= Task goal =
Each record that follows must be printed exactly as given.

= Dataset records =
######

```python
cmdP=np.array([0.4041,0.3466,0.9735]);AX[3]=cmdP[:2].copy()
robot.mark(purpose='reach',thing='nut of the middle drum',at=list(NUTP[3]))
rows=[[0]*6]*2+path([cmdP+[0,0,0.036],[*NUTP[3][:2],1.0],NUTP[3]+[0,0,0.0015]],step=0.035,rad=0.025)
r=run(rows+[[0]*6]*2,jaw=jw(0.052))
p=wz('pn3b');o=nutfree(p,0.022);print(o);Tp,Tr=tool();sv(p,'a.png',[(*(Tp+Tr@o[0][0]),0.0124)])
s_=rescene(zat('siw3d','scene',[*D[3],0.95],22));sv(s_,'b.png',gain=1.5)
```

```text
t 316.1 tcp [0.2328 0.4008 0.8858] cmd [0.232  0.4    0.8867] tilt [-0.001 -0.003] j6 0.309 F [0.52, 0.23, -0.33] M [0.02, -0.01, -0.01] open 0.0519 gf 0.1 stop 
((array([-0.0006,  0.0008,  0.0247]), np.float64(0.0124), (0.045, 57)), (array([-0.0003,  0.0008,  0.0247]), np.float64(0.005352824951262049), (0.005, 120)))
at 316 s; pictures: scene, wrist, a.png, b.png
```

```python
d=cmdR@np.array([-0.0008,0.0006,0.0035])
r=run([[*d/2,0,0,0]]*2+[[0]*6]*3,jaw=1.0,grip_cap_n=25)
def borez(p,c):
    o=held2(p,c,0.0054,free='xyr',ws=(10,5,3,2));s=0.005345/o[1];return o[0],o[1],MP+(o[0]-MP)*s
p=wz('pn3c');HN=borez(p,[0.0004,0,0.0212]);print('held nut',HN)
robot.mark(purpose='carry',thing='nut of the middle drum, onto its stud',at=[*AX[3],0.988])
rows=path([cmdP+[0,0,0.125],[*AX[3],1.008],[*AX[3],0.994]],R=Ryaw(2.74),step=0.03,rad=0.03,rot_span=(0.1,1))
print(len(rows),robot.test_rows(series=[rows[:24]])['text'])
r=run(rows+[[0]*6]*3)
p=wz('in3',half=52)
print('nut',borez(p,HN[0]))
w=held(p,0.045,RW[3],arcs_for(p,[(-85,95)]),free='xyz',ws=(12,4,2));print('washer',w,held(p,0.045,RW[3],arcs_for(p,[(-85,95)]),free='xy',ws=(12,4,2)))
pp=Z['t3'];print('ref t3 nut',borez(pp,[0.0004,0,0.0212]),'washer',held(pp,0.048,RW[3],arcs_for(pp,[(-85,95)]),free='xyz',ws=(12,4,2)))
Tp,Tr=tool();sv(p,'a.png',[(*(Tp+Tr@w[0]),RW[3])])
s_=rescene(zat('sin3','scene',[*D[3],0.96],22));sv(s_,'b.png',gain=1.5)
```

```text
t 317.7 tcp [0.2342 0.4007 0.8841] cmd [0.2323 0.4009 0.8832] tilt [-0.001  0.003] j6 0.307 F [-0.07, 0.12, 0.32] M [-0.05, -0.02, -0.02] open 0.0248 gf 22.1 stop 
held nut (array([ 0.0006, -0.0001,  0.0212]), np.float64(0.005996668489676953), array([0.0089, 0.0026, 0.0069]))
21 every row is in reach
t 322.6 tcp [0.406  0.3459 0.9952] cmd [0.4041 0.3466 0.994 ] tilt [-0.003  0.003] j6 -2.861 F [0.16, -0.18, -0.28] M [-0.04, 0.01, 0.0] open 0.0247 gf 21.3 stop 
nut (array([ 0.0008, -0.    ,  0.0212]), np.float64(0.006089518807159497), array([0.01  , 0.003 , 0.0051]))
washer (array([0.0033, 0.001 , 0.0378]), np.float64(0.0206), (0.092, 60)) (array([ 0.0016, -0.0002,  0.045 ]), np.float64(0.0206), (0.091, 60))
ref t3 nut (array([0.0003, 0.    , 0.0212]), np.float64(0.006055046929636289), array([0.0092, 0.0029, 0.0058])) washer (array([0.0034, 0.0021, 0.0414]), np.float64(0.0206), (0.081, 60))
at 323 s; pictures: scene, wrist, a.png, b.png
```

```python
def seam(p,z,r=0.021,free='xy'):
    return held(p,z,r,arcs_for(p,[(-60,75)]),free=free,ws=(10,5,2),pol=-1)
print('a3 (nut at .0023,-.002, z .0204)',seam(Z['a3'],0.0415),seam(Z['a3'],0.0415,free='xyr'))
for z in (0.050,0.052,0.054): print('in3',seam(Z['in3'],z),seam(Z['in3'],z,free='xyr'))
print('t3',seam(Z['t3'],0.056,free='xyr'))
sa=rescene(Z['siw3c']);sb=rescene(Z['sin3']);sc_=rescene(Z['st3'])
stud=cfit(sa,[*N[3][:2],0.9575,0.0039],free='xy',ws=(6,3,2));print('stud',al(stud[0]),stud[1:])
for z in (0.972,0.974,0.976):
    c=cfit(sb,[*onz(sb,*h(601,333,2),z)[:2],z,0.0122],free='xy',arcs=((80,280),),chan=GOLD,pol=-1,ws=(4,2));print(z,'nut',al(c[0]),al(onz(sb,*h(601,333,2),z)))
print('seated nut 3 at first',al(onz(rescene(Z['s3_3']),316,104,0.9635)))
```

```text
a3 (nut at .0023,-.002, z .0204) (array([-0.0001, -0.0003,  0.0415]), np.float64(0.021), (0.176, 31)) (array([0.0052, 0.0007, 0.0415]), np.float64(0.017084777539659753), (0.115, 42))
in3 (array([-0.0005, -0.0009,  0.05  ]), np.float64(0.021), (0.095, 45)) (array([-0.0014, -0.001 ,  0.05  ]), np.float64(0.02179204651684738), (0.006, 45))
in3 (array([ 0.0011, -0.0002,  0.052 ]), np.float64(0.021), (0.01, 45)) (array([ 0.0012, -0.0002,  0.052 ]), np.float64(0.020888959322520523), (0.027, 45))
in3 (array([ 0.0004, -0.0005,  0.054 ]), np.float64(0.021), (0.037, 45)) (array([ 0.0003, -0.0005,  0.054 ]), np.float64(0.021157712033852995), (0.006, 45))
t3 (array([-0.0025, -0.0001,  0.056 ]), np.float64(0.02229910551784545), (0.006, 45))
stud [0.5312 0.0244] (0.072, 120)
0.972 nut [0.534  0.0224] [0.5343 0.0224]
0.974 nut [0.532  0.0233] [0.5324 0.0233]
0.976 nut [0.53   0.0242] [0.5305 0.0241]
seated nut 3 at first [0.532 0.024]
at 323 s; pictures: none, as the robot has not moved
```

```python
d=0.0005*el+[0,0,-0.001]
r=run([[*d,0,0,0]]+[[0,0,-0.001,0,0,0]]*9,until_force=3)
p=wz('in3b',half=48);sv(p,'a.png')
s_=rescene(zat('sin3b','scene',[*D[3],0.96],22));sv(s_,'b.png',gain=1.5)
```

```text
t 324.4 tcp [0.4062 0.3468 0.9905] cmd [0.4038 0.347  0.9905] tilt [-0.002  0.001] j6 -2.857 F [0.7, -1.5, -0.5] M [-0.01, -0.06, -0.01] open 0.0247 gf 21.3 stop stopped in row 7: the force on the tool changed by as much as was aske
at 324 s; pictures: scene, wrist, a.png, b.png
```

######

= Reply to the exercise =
```python
cmdP=np.array([0.4041,0.3466,0.9735]);AX[3]=cmdP[:2].copy()
robot.mark(purpose='reach',thing='nut of the middle drum',at=list(NUTP[3]))
rows=[[0]*6]*2+path([cmdP+[0,0,0.036],[*NUTP[3][:2],1.0],NUTP[3]+[0,0,0.0015]],step=0.035,rad=0.025)
r=run(rows+[[0]*6]*2,jaw=jw(0.052))
p=wz('pn3b');o=nutfree(p,0.022);print(o);Tp,Tr=tool();sv(p,'a.png',[(*(Tp+Tr@o[0][0]),0.0124)])
s_=rescene(zat('siw3d','scene',[*D[3],0.95],22));sv(s_,'b.png',gain=1.5)
```

```text
t 316.1 tcp [0.2328 0.4008 0.8858] cmd [0.232  0.4    0.8867] tilt [-0.001 -0.003] j6 0.309 F [0.52, 0.23, -0.33] M [0.02, -0.01, -0.01] open 0.0519 gf 0.1 stop 
((array([-0.0006,  0.0008,  0.0247]), np.float64(0.0124), (0.045, 57)), (array([-0.0003,  0.0008,  0.0247]), np.float64(0.005352824951262049), (0.005, 120)))
at 316 s; pictures: scene, wrist, a.png, b.png
```

```python
d=cmdR@np.array([-0.0008,0.0006,0.0035])
r=run([[*d/2,0,0,0]]*2+[[0]*6]*3,jaw=1.0,grip_cap_n=25)
def borez(p,c):
    o=held2(p,c,0.0054,free='xyr',ws=(10,5,3,2));s=0.005345/o[1];return o[0],o[1],MP+(o[0]-MP)*s
p=wz('pn3c');HN=borez(p,[0.0004,0,0.0212]);print('held nut',HN)
robot.mark(purpose='carry',thing='nut of the middle drum, onto its stud',at=[*AX[3],0.988])
rows=path([cmdP+[0,0,0.125],[*AX[3],1.008],[*AX[3],0.994]],R=Ryaw(2.74),step=0.03,rad=0.03,rot_span=(0.1,1))
print(len(rows),robot.test_rows(series=[rows[:24]])['text'])
r=run(rows+[[0]*6]*3)
p=wz('in3',half=52)
print('nut',borez(p,HN[0]))
w=held(p,0.045,RW[3],arcs_for(p,[(-85,95)]),free='xyz',ws=(12,4,2));print('washer',w,held(p,0.045,RW[3],arcs_for(p,[(-85,95)]),free='xy',ws=(12,4,2)))
pp=Z['t3'];print('ref t3 nut',borez(pp,[0.0004,0,0.0212]),'washer',held(pp,0.048,RW[3],arcs_for(pp,[(-85,95)]),free='xyz',ws=(12,4,2)))
Tp,Tr=tool();sv(p,'a.png',[(*(Tp+Tr@w[0]),RW[3])])
s_=rescene(zat('sin3','scene',[*D[3],0.96],22));sv(s_,'b.png',gain=1.5)
```

```text
t 317.7 tcp [0.2342 0.4007 0.8841] cmd [0.2323 0.4009 0.8832] tilt [-0.001  0.003] j6 0.307 F [-0.07, 0.12, 0.32] M [-0.05, -0.02, -0.02] open 0.0248 gf 22.1 stop 
held nut (array([ 0.0006, -0.0001,  0.0212]), np.float64(0.005996668489676953), array([0.0089, 0.0026, 0.0069]))
21 every row is in reach
t 322.6 tcp [0.406  0.3459 0.9952] cmd [0.4041 0.3466 0.994 ] tilt [-0.003  0.003] j6 -2.861 F [0.16, -0.18, -0.28] M [-0.04, 0.01, 0.0] open 0.0247 gf 21.3 stop 
nut (array([ 0.0008, -0.    ,  0.0212]), np.float64(0.006089518807159497), array([0.01  , 0.003 , 0.0051]))
washer (array([0.0033, 0.001 , 0.0378]), np.float64(0.0206), (0.092, 60)) (array([ 0.0016, -0.0002,  0.045 ]), np.float64(0.0206), (0.091, 60))
ref t3 nut (array([0.0003, 0.    , 0.0212]), np.float64(0.006055046929636289), array([0.0092, 0.0029, 0.0058])) washer (array([0.0034, 0.0021, 0.0414]), np.float64(0.0206), (0.081, 60))
at 323 s; pictures: scene, wrist, a.png, b.png
```

```python
def seam(p,z,r=0.021,free='xy'):
    return held(p,z,r,arcs_for(p,[(-60,75)]),free=free,ws=(10,5,2),pol=-1)
print('a3 (nut at .0023,-.002, z .0204)',seam(Z['a3'],0.0415),seam(Z['a3'],0.0415,free='xyr'))
for z in (0.050,0.052,0.054): print('in3',seam(Z['in3'],z),seam(Z['in3'],z,free='xyr'))
print('t3',seam(Z['t3'],0.056,free='xyr'))
sa=rescene(Z['siw3c']);sb=rescene(Z['sin3']);sc_=rescene(Z['st3'])
stud=cfit(sa,[*N[3][:2],0.9575,0.0039],free='xy',ws=(6,3,2));print('stud',al(stud[0]),stud[1:])
for z in (0.972,0.974,0.976):
    c=cfit(sb,[*onz(sb,*h(601,333,2),z)[:2],z,0.0122],free='xy',arcs=((80,280),),chan=GOLD,pol=-1,ws=(4,2));print(z,'nut',al(c[0]),al(onz(sb,*h(601,333,2),z)))
print('seated nut 3 at first',al(onz(rescene(Z['s3_3']),316,104,0.9635)))
```

```text
a3 (nut at .0023,-.002, z .0204) (array([-0.0001, -0.0003,  0.0415]), np.float64(0.021), (0.176, 31)) (array([0.0052, 0.0007, 0.0415]), np.float64(0.017084777539659753), (0.115, 42))
in3 (array([-0.0005, -0.0009,  0.05  ]), np.float64(0.021), (0.095, 45)) (array([-0.0014, -0.001 ,  0.05  ]), np.float64(0.02179204651684738), (0.006, 45))
in3 (array([ 0.0011, -0.0002,  0.052 ]), np.float64(0.021), (0.01, 45)) (array([ 0.0012, -0.0002,  0.052 ]), np.float64(0.020888959322520523), (0.027, 45))
in3 (array([ 0.0004, -0.0005,  0.054 ]), np.float64(0.021), (0.037, 45)) (array([ 0.0003, -0.0005,  0.054 ]), np.float64(0.021157712033852995), (0.006, 45))
t3 (array([-0.0025, -0.0001,  0.056 ]), np.float64(0.02229910551784545), (0.006, 45))
stud [0.5312 0.0244] (0.072, 120)
0.972 nut [0.534  0.0224] [0.5343 0.0224]
0.974 nut [0.532  0.0233] [0.5324 0.0233]
0.976 nut [0.53   0.0242] [0.5305 0.0241]
seated nut 3 at first [0.532 0.024]
at 323 s; pictures: none, as the robot has not moved
```

```python
d=0.0005*el+[0,0,-0.001]
r=run([[*d,0,0,0]]+[[0,0,-0.001,0,0,0]]*9,until_force=3)
p=wz('in3b',half=48);sv(p,'a.png')
s_=rescene(zat('sin3b','scene',[*D[3],0.96],22));sv(s_,'b.png',gain=1.5)
```

```text
t 324.4 tcp [0.4062 0.3468 0.9905] cmd [0.4038 0.347  0.9905] tilt [-0.002  0.001] j6 -2.857 F [0.7, -1.5, -0.5] M [-0.01, -0.06, -0.01] open 0.0247 gf 21.3 stop stopped in row 7: the force on the tool changed by as much as was aske
at 324 s; pictures: scene, wrist, a.png, b.png
```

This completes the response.